Restoring testosterone in men with genuinely low levels reverses many of these changes. The smooth muscle recovers, nerve fibers regenerate, and the ability to trap blood improves. The result is firmer, fuller erections. A man going from a partially firm erection to a fully rigid one might measure noticeably different, not because new tissue grew, but because existing tissue is finally filling with blood the way it should. For men whose testosterone is already in the normal range, this effect doesn’t apply since the tissue is already healthy and functional.

What Happens With Excess Testosterone

Taking testosterone when you don’t need it carries real risks to sexual health. Exogenous testosterone suppresses your body’s own production through a feedback loop in the brain. The pituitary gland senses high hormone levels and stops signaling the testes, which then shrink and produce less testosterone and sperm on their own. Testicular atrophy is one of the most common side effects of steroid use.

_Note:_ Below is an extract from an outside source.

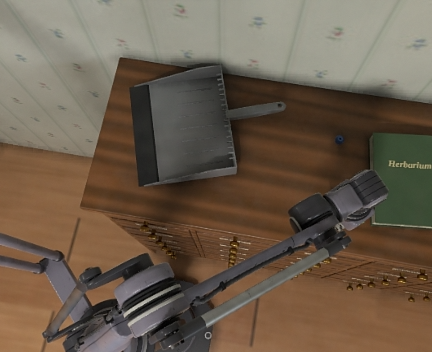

If you stop taking exogenous testosterone after prolonged use, recovery of natural production can take months or may not fully return. During that gap, you can end up with lower testosterone than you started with, along with the erectile and mood problems that come with it. So the irony of taking testosterone to try to enhance sexual function is that it can ultimately impair it.

The Bottom Line on Size

Penile size is determined during development by genetics, prenatal hormone exposure, and pubertal testosterone levels. Once you’ve gone through puberty with normal testosterone, the growth program is complete. No amount of additional testosterone, whether from injections, supplements, or steroids, will restart that program. The androgen receptors in adult penile tissue are already saturated at normal hormone levels, leaving no biological pathway for further growth. The only men who see real size changes from testosterone are those with documented hormonal deficiencies that prevented normal development from occurring in the first place.